Printing History and Cultural Change
Title | Printing History and Cultural Change PDF eBook |
Author | Richard Wendorf |
Publisher | Oxford University Press |
Total Pages | 349 |
Release | 2022-03-24 |
Genre | Literary Criticism |
ISBN | 0192653121 |
This study provides one of the most detailed and comprehensive examinations ever devoted to a critical transformation in the material substance of the printed page; it carries out this exploration in the history of the book, moreover, by embedding these typographical changes in the context of other cultural phenomena in eighteenth-century Britain. The gradual abandonment of pervasive capitalization, italics, and caps and small caps in books printed in London, Dublin, and the American colonies between 1740 and 1780 is mapped in five-year increments which reveal that the appearance of the modern page in English began to emerge around 1765. This descriptive and analytical account focuses on poetry, classical texts, Shakespeare, contemporary plays, the novel, the Bible, the Book of Common Prayer, sermons and religious writings, newspapers, magazines, anthologies, government publications, and private correspondence; it also examines the reading public, canon formation, editorial theory and practice, and the role of typography in textual interpretation.

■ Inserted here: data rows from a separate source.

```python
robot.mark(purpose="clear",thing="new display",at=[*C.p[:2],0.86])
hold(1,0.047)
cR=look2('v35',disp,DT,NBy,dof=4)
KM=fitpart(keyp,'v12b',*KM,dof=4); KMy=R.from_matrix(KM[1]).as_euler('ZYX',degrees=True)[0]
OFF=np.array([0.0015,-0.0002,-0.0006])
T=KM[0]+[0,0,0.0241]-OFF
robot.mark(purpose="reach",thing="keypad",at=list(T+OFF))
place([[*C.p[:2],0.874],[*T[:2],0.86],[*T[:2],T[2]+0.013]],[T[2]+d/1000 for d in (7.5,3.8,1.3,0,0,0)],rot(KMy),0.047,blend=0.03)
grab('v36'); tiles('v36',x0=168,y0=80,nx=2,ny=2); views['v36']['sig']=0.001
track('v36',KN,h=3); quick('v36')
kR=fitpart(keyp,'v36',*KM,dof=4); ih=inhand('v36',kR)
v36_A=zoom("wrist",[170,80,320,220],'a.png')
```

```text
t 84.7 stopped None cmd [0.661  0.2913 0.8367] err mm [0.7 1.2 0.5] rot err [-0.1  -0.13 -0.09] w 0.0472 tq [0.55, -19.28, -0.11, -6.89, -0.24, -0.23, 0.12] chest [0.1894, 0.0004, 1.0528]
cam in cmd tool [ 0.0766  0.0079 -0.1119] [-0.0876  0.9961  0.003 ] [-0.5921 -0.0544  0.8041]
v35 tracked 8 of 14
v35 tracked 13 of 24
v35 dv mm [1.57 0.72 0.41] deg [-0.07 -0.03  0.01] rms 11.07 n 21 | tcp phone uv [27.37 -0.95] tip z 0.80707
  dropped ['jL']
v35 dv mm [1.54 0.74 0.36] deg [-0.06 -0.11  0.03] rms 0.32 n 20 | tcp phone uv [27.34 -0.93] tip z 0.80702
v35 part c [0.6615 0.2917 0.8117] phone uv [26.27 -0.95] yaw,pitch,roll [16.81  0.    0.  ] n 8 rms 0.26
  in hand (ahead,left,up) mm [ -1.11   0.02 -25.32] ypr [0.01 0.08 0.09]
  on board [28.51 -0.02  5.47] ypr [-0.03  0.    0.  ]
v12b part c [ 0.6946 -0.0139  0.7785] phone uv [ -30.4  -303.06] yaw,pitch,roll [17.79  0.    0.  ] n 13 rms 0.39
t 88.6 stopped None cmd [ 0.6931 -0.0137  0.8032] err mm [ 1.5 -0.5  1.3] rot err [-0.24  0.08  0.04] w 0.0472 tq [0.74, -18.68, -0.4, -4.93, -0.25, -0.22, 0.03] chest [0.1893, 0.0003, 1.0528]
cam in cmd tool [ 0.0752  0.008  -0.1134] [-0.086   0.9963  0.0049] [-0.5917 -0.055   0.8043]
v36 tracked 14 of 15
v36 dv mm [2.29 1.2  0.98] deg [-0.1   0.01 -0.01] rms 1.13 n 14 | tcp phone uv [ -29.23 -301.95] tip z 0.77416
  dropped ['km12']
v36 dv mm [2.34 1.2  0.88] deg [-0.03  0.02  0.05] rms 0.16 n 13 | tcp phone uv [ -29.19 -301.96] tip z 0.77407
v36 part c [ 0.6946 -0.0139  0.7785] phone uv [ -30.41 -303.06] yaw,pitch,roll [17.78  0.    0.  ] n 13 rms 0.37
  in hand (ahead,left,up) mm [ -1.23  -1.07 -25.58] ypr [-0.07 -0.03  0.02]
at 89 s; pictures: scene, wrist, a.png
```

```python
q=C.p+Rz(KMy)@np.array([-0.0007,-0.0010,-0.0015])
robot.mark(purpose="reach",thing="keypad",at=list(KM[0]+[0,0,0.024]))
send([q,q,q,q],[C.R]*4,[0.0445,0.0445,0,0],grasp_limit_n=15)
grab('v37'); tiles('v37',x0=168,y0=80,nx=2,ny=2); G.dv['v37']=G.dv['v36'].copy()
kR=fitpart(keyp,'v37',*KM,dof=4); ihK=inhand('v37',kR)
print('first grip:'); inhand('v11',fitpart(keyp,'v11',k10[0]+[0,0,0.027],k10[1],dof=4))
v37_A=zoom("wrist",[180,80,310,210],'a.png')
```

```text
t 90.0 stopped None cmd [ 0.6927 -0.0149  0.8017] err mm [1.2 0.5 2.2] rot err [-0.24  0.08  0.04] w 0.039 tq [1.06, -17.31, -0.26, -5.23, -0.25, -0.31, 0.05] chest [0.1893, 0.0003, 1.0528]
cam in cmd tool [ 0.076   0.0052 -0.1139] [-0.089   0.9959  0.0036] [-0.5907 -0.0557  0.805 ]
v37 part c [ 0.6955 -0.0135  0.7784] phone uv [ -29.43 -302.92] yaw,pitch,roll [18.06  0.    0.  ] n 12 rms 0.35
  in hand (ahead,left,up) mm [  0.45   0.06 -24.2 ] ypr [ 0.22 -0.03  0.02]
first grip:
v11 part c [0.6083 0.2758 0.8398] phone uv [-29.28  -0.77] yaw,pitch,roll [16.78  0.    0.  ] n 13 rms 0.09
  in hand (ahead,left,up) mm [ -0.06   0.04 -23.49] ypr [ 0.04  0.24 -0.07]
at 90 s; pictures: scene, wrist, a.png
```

These changes in printing conventions are then compared to other aspects of cultural change: the adoption of the Gregorian calendar in 1752, the publication of Johnson's Dictionary in 1755, the transformation of shop signs and the imposition of house numbers in London beginning in 1762, and the evolution of the English language and of English prose style. This study concludes that this fundamental shift in printing conventions was closely tied to a pervasive interest in refinement, regularity, and standardization in the second half of the century—and that it was therefore an important component in the self-conscious process of modernizing British culture.